Remembering the Christie Pits Riot: DiManno
This was one time that Toronto’s Jewish community would not stand for the abuse, the Jew-baiting, which was quite prevalent in the city in those years just before World War II, when Adolf Hitler had just taken power in an economically flattened Germany and Nazism was ascendant.
This one time,
Toronto’s Jews — the teen boys, at least — fought back, with help from
Italian lads (the late Johnny Lombardi among them) who’d been equally
resented and unwelcome as “foreigners’’ in what was an insular,
xenophobic town sometimes called the Belfast of Canada because of its
militantly Protestant character and the flamboyant annual Orange
Parades.
The rumble erupted when a clot of boys from the self-styled Pit Gang,
who’d been sitting on the “camel’s hump’’ — a knoll just south of the
baseball diamond — unfurled a large white quilt featuring a black
swastika.
DiManno's
column comes at a particularly interesting moment for me. I have been
talking to someone on the subject of the Christie Pits riot and his
reminiscences passed down from his grandmother differ markedly from the
account on the Christie Pits historical plaque, in the wikipedia article
and in DiManno's column. According to all three of these sources the
riot pitted an Anglo-Canadian group known as the Pit Gang against Jewish
and Italian immigrants. The spark that touched off the riot was
displaying the swastika by the Pit Gang.
Not
so according to my friend's grandmother. This bit of oral history has
the foreigners displaying the fascist symbol and Canadians defending
their country against these pernicious foreign influences. I honestly
cannot fathom why someone would hold to such a view unless it is
misplaced loyalty to a grandmother who could not acknowledge that
Toronto's history is filled with such bigotry.
For
myself, such blatant display of prejudice brings back memories of
racist comments from members of my own family. It brings back memories
of being torn away from my friends and parochial school because my parents were afraid of those people. I do not like it one little bit. I may have been powerless
when I was a nine year old child but I am no longer that child and I do
not have to endure such bigotry and prejudice in silence.
2 comments:
Hey wait a minute Freyr, are you equating 'racist comments' by some members of your family with the anti-social antics of a group of thugs? I wouldn't take Rosie DiManno, Wikipedia, or a city of Toronto plaque as definitive and unassailable history on what has always struck me as a shabby little neighbourhood rumble.

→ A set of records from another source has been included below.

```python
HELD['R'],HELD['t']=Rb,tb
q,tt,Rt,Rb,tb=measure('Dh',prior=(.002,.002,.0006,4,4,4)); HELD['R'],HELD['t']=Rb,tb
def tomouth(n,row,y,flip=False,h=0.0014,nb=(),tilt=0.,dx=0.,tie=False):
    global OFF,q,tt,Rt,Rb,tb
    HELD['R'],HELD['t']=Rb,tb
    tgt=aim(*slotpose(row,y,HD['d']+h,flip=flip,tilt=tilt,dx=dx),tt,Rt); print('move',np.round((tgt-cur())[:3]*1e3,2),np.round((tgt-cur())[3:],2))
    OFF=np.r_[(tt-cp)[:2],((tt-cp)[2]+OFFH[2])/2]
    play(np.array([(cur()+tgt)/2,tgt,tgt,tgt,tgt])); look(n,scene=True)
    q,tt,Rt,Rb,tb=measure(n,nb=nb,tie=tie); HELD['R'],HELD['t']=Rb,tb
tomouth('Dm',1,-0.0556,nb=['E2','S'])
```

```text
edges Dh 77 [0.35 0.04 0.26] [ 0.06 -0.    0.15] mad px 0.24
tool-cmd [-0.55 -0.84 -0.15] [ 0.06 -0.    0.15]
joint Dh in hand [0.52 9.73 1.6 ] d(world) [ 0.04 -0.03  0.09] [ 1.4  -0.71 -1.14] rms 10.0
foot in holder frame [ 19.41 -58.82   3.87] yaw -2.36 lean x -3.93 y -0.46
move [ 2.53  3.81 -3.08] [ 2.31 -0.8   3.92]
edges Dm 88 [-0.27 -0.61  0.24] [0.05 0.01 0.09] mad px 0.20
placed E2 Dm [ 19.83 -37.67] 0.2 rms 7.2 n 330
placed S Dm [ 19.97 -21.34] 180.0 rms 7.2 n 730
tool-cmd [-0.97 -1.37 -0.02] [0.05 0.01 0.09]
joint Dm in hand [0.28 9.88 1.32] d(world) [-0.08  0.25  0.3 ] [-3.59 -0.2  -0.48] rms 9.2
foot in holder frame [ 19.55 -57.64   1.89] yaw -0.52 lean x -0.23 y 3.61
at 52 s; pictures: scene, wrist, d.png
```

And who were 'those people' who managed to infiltrate your parochial school? More details please.
I am amazed that you remember back to 1933... or do you also have a grandmother in this? Back in 1933 neither you nor I would have been welcome in many places in Toronto. As for not trusting Rosie DiManno, Wikipedia or a historical plaque... why should I trust your opinion over theirs? There has been historical research done on these events and the books are available at the reference library.